「アフガン政権崩壊:民主主義の有りよう」

 8月15日、アフガニスタンのガニ大統領は隣国タジキスタンに出国したと言うニュースが流れた(後日、UAEへ家族とともに脱出したと言うことだった)。米国バイデン大統領が8月末でアフガンを撤退すると発言したのは7月8日だった。撤退するまではアフガニスタンの政府軍は国内を維持できるという思いだったのだろう。しかし、アフガン政府は、腐敗に満ちていて、その政権を維持できる体裁は整ってはいなかったと言うことだ。アメリカはイラクでも同様のことをして、失敗をしている。
  フセイン大統領を倒して、選挙を全国で実施し、一挙に民主的な政府を樹立しようと考えた。しかし、その結果、元々少数派のスンニ派のフセインが支配していたイラクで、選挙をすれば、多数派のシーア派の候補が勝利するに決まっている。その結果、スンニ派は、各地で公職から追放され、冷遇を受け、遂にはISという形で、イラクとシリアの間に別の支配地域を作り上げる以外になくなったのだ。そのことを理解せずに、選挙をすれば、機械的に民主的なシステムが産まれると考えていたアメリカ主導の権力はオメデタイとしか言いようがない。
  アフリカでも、選挙の度に流血の惨事が展開する。アフリカなど開発途上国は、部族支配が地域のシステムとして成り立っている。そこに選挙という制度を持ち込めば、部族対立の構図をそのまま選挙に当てはめることになり、選挙の結果、対立部族の候補が大統領になってもそれを認めることはできず、流血の争いになる。だから、そのような国に開発援助を行っても、金や物資は横流しされ、有力者の懐に入ったり所属する部族に流れるなどになるのだ。
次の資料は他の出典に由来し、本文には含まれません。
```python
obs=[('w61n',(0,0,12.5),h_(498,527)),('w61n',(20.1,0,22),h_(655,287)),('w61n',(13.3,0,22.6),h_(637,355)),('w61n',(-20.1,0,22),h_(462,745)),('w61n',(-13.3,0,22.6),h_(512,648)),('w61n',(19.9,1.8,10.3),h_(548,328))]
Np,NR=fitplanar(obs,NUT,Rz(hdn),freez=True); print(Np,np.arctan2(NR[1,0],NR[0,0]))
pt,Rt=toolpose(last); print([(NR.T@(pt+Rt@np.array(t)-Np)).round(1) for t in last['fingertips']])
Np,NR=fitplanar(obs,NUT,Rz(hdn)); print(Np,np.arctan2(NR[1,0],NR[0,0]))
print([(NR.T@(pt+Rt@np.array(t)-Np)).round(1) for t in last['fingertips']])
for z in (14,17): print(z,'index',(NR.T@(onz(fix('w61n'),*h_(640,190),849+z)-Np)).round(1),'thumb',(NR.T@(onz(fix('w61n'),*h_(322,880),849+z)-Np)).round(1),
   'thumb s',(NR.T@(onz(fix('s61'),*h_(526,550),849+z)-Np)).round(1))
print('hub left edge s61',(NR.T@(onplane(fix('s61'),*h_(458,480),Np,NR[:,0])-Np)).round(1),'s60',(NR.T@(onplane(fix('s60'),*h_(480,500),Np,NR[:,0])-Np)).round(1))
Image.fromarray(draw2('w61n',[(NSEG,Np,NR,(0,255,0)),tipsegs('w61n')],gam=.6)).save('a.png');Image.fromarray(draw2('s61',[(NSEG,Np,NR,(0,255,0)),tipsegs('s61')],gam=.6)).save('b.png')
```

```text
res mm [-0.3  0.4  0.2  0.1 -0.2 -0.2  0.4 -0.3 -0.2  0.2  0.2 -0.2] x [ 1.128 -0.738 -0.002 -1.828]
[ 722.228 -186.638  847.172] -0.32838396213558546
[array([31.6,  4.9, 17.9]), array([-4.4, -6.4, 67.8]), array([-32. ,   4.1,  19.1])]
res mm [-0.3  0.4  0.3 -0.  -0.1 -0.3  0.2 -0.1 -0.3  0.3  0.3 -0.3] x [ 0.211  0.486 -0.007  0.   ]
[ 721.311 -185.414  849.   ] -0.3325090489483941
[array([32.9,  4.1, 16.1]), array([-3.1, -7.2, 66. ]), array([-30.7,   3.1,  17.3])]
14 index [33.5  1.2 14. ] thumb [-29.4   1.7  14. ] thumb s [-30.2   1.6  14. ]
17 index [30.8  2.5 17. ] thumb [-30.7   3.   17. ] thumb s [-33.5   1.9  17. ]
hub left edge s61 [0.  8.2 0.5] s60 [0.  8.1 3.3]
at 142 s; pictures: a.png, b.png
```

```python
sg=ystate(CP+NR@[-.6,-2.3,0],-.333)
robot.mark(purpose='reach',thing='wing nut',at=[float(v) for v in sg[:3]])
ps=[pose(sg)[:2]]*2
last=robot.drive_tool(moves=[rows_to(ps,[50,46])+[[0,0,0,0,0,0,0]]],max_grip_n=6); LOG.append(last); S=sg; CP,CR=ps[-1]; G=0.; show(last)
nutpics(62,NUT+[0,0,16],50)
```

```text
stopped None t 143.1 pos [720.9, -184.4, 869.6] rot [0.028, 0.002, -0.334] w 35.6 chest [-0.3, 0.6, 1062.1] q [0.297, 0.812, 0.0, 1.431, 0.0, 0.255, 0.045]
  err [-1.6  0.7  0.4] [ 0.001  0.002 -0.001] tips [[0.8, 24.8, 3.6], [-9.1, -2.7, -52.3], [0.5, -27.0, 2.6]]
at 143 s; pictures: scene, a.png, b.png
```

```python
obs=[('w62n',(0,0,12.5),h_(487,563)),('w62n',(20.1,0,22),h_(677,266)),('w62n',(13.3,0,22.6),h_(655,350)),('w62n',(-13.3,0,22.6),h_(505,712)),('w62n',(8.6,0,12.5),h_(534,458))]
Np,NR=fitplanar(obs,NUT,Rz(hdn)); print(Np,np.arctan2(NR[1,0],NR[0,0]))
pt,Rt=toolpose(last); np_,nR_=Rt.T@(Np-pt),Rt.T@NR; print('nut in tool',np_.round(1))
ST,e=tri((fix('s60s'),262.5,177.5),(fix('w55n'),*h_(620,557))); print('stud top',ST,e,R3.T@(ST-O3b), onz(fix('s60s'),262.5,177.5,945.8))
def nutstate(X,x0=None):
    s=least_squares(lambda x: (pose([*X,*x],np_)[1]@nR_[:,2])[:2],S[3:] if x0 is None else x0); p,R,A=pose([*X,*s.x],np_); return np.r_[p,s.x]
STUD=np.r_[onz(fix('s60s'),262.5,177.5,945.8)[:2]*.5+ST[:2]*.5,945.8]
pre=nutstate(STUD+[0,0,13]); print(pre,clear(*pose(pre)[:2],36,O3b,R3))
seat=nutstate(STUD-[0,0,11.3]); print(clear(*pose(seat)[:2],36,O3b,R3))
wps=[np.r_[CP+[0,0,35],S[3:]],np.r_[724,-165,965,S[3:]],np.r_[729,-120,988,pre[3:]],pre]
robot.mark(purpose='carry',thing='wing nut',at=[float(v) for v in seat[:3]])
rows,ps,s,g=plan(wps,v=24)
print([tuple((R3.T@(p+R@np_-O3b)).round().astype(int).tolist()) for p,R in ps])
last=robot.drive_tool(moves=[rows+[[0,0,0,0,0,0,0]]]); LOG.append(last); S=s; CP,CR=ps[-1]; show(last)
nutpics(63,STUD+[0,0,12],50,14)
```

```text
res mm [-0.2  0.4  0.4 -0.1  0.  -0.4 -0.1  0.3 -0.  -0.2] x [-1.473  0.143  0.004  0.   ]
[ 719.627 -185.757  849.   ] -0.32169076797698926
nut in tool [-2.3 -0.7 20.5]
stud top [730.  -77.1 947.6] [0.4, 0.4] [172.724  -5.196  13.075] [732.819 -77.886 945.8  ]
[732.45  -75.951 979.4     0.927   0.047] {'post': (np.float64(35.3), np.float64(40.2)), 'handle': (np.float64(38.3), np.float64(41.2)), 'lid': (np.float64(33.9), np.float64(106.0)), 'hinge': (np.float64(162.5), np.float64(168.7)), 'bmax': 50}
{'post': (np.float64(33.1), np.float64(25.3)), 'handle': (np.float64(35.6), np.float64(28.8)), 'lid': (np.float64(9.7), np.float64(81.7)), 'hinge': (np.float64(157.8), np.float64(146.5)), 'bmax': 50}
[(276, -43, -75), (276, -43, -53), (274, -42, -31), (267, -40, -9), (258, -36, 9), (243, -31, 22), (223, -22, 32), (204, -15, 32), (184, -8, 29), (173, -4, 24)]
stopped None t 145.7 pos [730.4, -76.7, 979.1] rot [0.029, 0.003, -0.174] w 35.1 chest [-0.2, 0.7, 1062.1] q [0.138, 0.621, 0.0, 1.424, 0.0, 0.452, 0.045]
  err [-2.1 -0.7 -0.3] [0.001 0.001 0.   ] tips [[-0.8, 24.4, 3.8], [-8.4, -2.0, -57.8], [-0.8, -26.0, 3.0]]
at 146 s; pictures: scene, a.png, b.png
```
そして、それぞれが武器を持つために部族間のジェノサイトも頻々と起るのだ。
  アフガニスタンでも、結局、地域の部族の集合体で地域が構成されていて、中央政府の支配が末端にまで及ぶことはなく、開発援助もご多分に漏れず、あちこちに漏れ出していったのだろう。
逃亡したガニ大統領が、空港まで現金を満載した車を何台か横付けして飛行機で飛び立ったという噂はそのことを象徴している。ことほど左様に、開発途上国で間接民主主義のシステムを導入するのは困難なのだ。
北ヨーロッパを旅すると、古い街の中心には必ず立派な市庁舎が建っている。建設されてから何世紀も経て、現在も使われている。その中には、格調高い設えの議会が存在し、様々な市民生活に必要なことが議論され決定されている。そのシステムの歴史は古いもので千年の歴史があるという。それだけの年月を経て、やっと定着させた代議制民主主義のシステムなのだ。
  新たにそのシステムを吹き込むためには、まず地域住民の識字率を高め、ある程度の教育を受けることが必要になるだろう。粘り強い訓練も必要となる。

  リビアでも、権力者のカダフィを倒して、民主的な政府を、という思いで欧米が軍事行動を主導した。しかし、カダフィ亡き後、今では、内戦状態が継続し収拾付かなくなっている。
まだ、民主主義が未熟な国では部族対立、宗教的ないがみ合いなどを抑え、国中に一定のシステムを保証するためには、強大な権力が必要な状態なのだろう。そこから、一挙に民主主義を導入するには、国連などの監視と粘り強い教育などによって、民度を急速に向上させることが急務なのだ。
  アフガニスタンでは、せっかく20年もあった時期に、このことを成し得ず、部族間の政治に委ねてしまった結果、再び、タリバンがカブール制圧という事態を招いてしまったのだろうと思う。
   以前から思っていたことだが、民主国家を樹立するには、多くの年月と教育が必要なのだ。それを武力で平定して、一気に作り上げようとしてもダメだというのは、歴史が証明している。

   それは、この日本でも同様なことが云える。日本では、民主主義的なシステムが全国民対象に適用されたのは、第二次大戦後なのだ。まだ1世紀にもなっていない習熟途中のシステムなのだ。だから、不断の努力が求められる状況なのだ。